> -----Original Message-----
> From: Association for Recorded Sound Discussion List
> [mailto:[log in to unmask]] On Behalf Of Richard L. Hess
> Sent: Tuesday, August 09, 2005 10:30 AM
> To: [log in to unmask]
> Subject: Re: [ARSCLIST] "Archival" DVD-R?
> At 09:54 AM 8/9/2005, Jerry Hartke wrote:
> > >
> > > From: Patent Tactics, George Brock-Nannestad
> > >
> > > ----- I shall not respect future analyses of longevity, unless it is a
> > > system
> > > analysis, not a medium analysis. I know that it is much more expensive
> > > than
> > > leaving your discs out on your desk or in a car and monitoring the
> > > progressive problems. But without a drive, all we preserve are mirrors
> > > and/or
> > > optical gratings.
> > >
> > > Kind regards,
> > >
> > >
> > > George
> >One key problem is that there are no standards for drives, only for media
> >quality. What determines whether a drive is acceptable or not, other than
> >complete loss of functionality?
> >Media Sciences, Inc.
> Great posts this morning! Thanks.
> I would agree with your statement, quoted above, if modified to
> reflect the ongoing commercial life of CD and DVD reading equipment.
> You touch on it when you state:
> > > ----- I fear that you will discover that you can only trust optical
> > > while the current generation of media and equipment is industrially
> > > supported. Say five years, to be conservative.
> We have no way of predicting how long support will be manufactured
> for CD and DVD, but I think it might be longer than five years. I
> think there will be a huge consumer uprising if the new machines are
> not backwards compatible with the old media. For example, we see
> fewer and fewer standalone component CD players, but we're seeing
> much of the same functionality (five discs, etc) available in
> standalone DVD players that also play CDs.
> I think the promise of the CD/DVD has been that it's a universal
> media, that, like digital itself, can morph to a wide variety of
> uses--uses way beyond what the original developers/inventors foresaw.
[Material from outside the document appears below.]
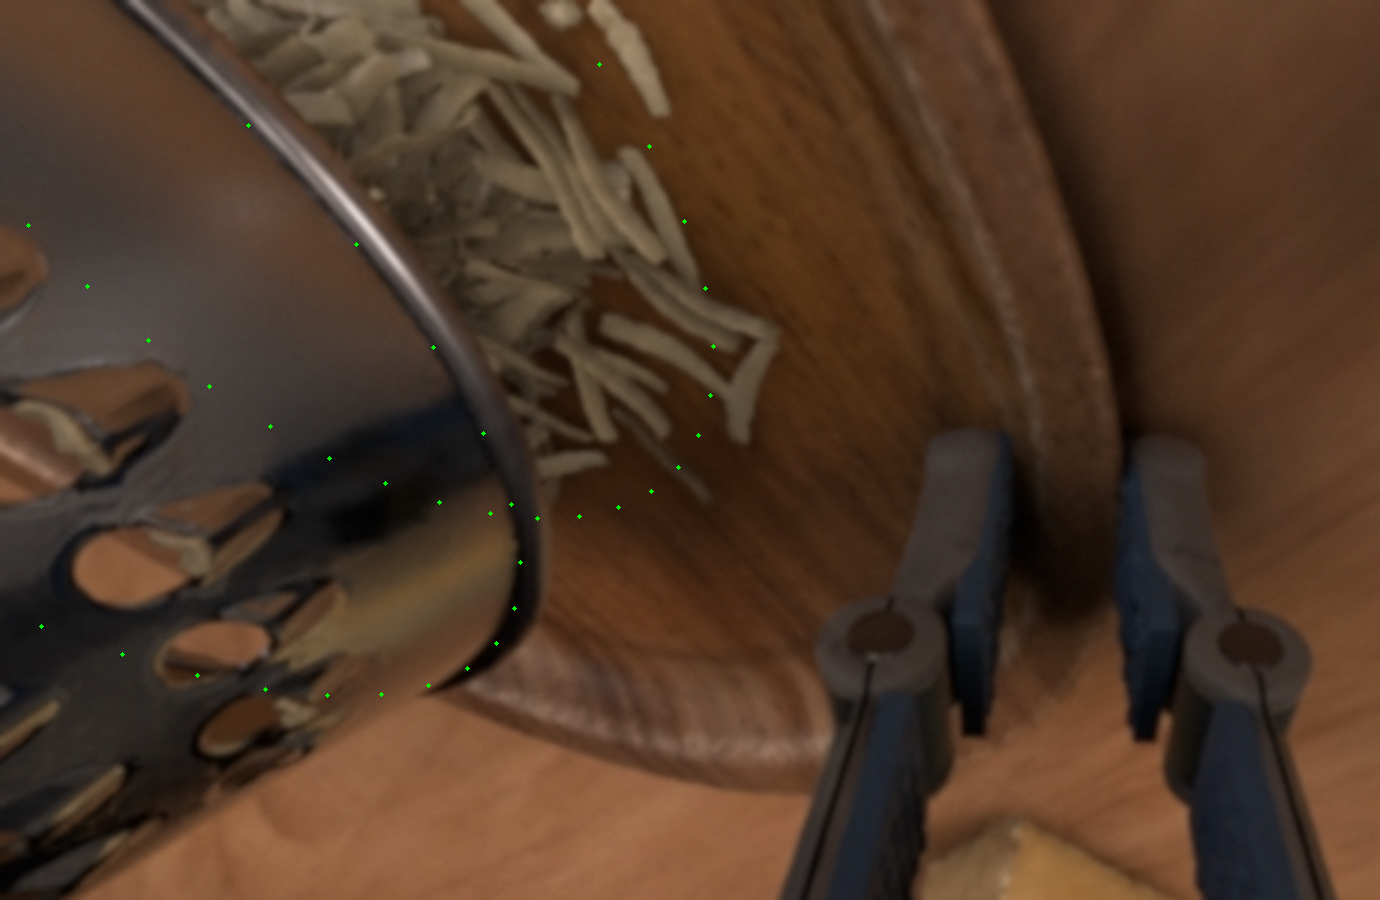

> So, I think as long as drives that can read this media are being
> manufactured, then we can say the life might be 5-10 years beyond the
> end of that manufacture.
> To be more positive. I have several 10+ year old CD players that
> still work reliably. One is perhaps 20 years old--an early Philips. I
> also have two Plextor drives that are getting beyond five years and
> still seem fine (with much less use these days). I did have the power
> supply in an Apex DVD player fail, and I decided to replace the
> entire player, but the guy I FreeCycled the old player to is planning
> on resurrecting it. He found a guy who will repair the power supply
> board for $18USD (plus shipping). But I only paid $80CAD for the
> replacement. He tested the drive and it was still good. He's thinking
> of doing the hack to it that adds a hard disk drive. I'm glad he has
> the time. This was 5 years old.
> I know you keep saying there are no standards for the drives, but
> there are standards for the discs and you include the implication
> that is bad. If the frive will reproduce disks that are at the edge
> of their standard tolerances, isn't that adequate standard for a
> drive? IOW you make a just-in-spec disk and if the drive can read it,
> the drive is OK. What am I missing here other than the difficulty of
> making a just-in-spec disk.
> Richard L. Hess email: [log in to unmask]
> Media web: http://www.richardhess.com/tape/
> Aurora, Ontario, Canada (905) 713 6733 1-877-TAPE-FIX
> Detailed contact information: http://www.richardhess.com/tape/contact.htm
There are nearly 100 separate requirements for media, many with both minimum
and maximum limits. Making "just-in-spec" discs for each one would be
prohibitively expensive. A few limit discs can be purchased from Philips.